A Facebook account seen by New Naratif publicly shared a logo indicating the user’s membership of the “Vietnam Electronic Warfare Unit”—an apparent example of dư luận viên. Nearly every post by the user cites news stories about criminal behaviour by foreigners in Vietnam, followed by captions like #ForeignCriminalGetOutOfVietnam

According to the rights worker, the membership and resources of the dư luận viên have increased over the last few years, ostensibly coinciding with the military’s creation, in 2017, of Force 47—a 10,000-strong cyber warfare unit with the sole purpose of combating criticism of the government online.

No Need for a Firewall

In February, the Communist Party appointed Lieutenant General Nguyen Trong Nghia, who previously oversaw the creation of Force 47, as head of Vietnam’s Central Propaganda Department. With Nghia’s promotion, both the country’s communications and propaganda departments are now run by senior military figures—a setup that has raised concern for critical journalists in the country. 

A 2021 global ranking of press freedom by Reporters Without Borders put Vietnam sixth from the bottom out of 180 nations, and just two places above China. But even as the country continues to invest in systems to control the flow of information, a China-style firewall remains unlikely, both because the government lacks the technical prowess to pull off such a move, and because its successful co-optation of Facebook and Google renders such a firewall unnecessary, according to Dien Nguyen An Luong, a visiting fellow with the Media, Technology and Society Programme of Singapore’s ISEAS–Yusof Ishak Institute.

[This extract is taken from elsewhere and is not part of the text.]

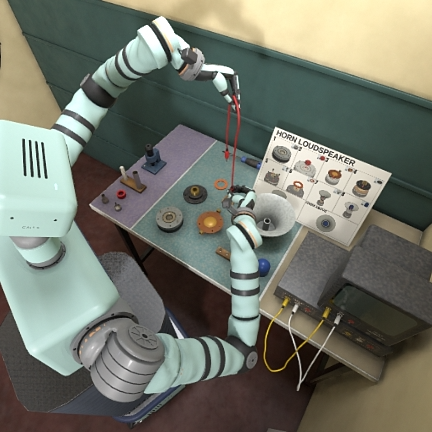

“Vietnam’s lack of political and technological wherewithal and limited homegrown social media platforms have throttled its efforts to match China in creating a ‘national internet’ meant for enforced blocking of Western social media platforms,” Dien says.

“The Vietnamese authorities have arrived at a point where they recognise that they could not act like China and ban foreign tech giants altogether.”

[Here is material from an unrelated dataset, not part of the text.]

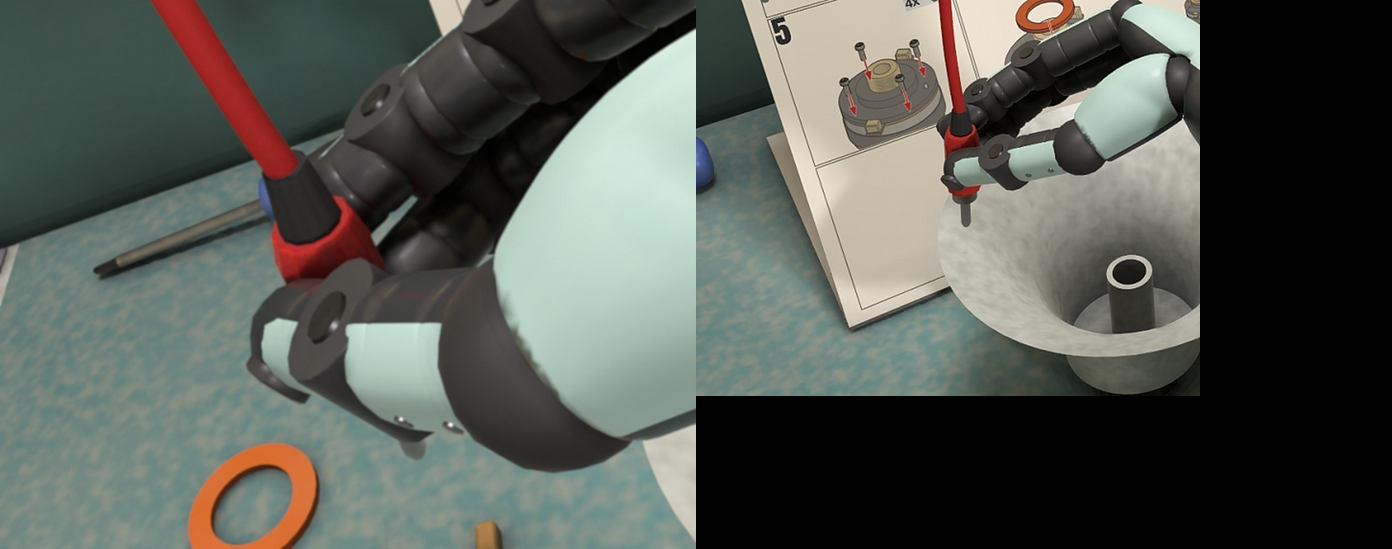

Domestic hacking attempts, meanwhile, are on the rise. Carl Thayer, a regional security specialist, tells New Naratif that, according to government statistics, Vietnam saw a 300% rise in data breaches of commercial enterprises in 2019 over the previous year and a 104% rise in hacking of information systems over the same period.

“It is inescapable that the Ministry of Public Security and other government agencies will avail themselves of evolving technology to step up surveillance of the general population…and combat criminal activity as well as political dissent,” Thayer says. 

Activist Thao Dinh agrees, saying Nguyen Phu Trong’s re-election for a third term as general secretary of the Communist Party means authorities will renew their focus on muzzling state critics, including activists and journalists.  

At a press conference held to close Vietnam’s National Congress in February, Trong, a former journalist, repeatedly praised the acumen and “keen eyes” of reporters, saying: “You are all important to our cause.” 

Later on, he added: “Punishments are necessary for all those who go against the guiding principles of the party.”